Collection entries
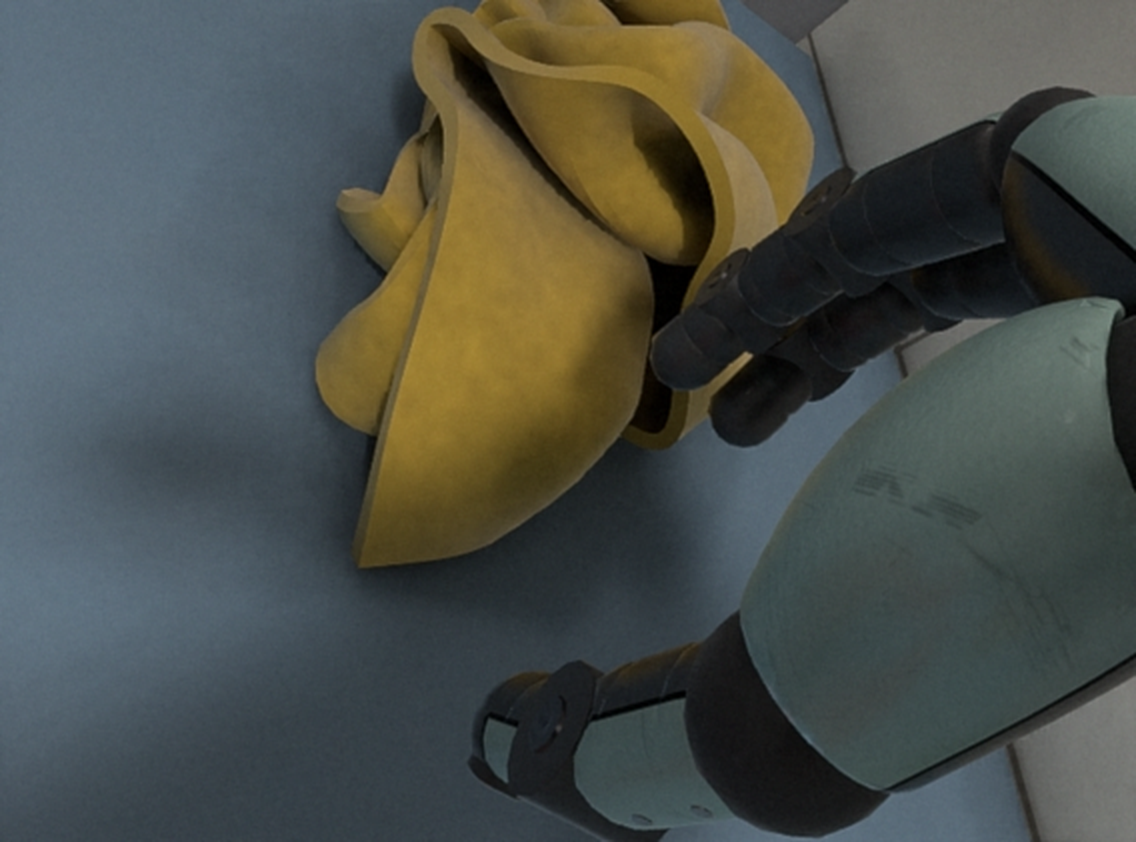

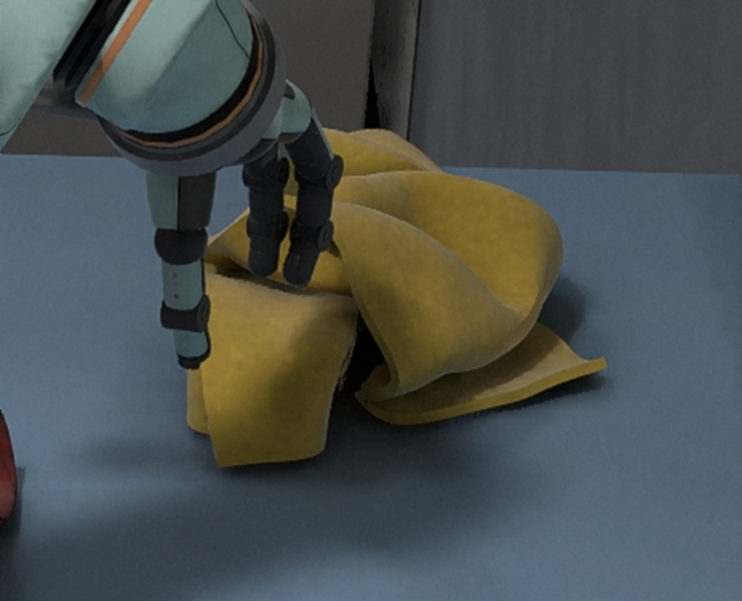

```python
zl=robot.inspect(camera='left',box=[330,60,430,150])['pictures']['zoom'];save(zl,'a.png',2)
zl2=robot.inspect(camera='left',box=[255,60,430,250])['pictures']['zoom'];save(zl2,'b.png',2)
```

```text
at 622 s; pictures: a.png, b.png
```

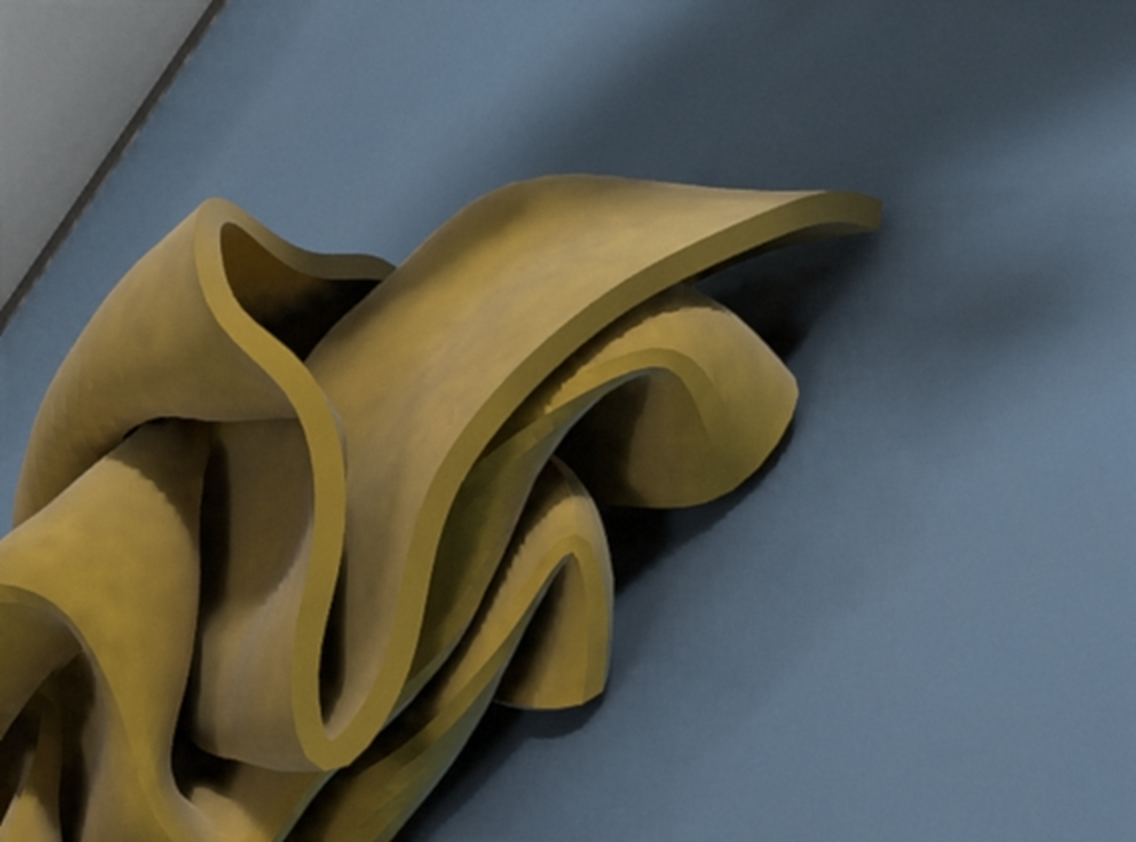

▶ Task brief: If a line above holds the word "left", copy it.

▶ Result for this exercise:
zl=robot.inspect(camera='left',box=[330,60,430,150])['pictures']['zoom'];save(zl,'a.png',2)
zl2=robot.inspect(camera='left',box=[255,60,430,250])['pictures']['zoom'];save(zl2,'b.png',2)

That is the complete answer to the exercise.